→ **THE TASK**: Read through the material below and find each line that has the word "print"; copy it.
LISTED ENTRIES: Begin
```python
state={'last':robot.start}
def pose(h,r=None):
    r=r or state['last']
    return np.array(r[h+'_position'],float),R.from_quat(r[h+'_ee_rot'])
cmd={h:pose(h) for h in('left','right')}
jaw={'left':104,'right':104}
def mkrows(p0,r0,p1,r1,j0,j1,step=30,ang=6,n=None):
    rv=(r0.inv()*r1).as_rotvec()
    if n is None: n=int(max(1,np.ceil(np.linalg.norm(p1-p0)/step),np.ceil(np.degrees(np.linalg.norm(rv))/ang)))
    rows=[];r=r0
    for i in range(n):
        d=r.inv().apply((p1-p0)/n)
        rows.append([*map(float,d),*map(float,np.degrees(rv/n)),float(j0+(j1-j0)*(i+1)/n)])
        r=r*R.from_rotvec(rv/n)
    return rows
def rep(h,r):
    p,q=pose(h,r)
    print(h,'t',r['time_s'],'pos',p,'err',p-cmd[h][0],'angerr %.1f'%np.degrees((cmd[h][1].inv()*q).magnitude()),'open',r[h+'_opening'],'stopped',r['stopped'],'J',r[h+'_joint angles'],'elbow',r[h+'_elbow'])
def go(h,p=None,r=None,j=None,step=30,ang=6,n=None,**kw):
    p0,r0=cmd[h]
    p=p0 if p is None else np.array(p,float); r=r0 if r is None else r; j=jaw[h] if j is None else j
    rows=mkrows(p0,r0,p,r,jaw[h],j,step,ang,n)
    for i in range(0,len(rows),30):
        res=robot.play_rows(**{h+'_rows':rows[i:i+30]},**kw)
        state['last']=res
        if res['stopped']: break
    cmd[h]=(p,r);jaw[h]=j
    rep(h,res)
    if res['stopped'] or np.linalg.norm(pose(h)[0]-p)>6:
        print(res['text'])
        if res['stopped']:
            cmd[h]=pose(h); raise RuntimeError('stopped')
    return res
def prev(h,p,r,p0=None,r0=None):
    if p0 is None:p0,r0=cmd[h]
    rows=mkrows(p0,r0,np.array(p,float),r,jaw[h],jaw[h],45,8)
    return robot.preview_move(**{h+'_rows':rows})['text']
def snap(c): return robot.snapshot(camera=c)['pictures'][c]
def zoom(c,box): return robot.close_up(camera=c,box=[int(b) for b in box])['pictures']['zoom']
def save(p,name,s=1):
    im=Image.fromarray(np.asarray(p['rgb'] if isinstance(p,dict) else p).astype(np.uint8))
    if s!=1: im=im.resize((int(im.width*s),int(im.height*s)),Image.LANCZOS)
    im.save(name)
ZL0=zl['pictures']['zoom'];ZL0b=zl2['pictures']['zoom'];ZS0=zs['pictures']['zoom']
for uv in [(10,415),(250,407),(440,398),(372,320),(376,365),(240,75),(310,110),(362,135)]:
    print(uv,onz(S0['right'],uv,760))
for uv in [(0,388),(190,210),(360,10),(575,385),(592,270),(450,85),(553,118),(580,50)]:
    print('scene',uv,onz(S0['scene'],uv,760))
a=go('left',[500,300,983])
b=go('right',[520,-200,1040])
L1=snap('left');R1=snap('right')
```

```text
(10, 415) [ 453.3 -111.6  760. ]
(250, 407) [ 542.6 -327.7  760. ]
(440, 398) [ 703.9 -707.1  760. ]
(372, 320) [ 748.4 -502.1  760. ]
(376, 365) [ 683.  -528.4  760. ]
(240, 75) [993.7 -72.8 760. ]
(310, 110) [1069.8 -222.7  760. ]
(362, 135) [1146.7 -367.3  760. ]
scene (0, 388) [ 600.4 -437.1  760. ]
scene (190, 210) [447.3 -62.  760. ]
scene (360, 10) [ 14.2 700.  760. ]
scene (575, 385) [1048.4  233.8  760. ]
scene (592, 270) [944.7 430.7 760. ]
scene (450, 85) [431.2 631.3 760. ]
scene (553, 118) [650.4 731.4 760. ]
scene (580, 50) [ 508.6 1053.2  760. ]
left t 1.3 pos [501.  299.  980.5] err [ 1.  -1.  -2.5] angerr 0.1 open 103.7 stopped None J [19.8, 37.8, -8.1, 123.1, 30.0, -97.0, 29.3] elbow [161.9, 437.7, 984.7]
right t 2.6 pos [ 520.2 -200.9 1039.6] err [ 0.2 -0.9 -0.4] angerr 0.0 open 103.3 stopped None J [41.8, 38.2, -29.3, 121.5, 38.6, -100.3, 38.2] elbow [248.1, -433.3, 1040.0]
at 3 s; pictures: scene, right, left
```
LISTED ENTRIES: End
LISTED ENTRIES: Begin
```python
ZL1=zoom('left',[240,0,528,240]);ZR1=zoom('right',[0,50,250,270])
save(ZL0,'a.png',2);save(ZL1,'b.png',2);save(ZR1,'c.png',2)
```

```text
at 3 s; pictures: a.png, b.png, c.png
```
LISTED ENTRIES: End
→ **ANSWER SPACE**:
    print(h,'t',r['time_s'],'pos',p,'err',p-cmd[h][0],'angerr %.1f'%np.degrees((cmd[h][1].inv()*q).magnitude()),'open',r[h+'_opening'],'stopped',r['stopped'],'J',r[h+'_joint angles'],'elbow',r[h+'_elbow'])
        print(res['text'])
    print(uv,onz(S0['right'],uv,760))
    print('scene',uv,onz(S0['scene'],uv,760))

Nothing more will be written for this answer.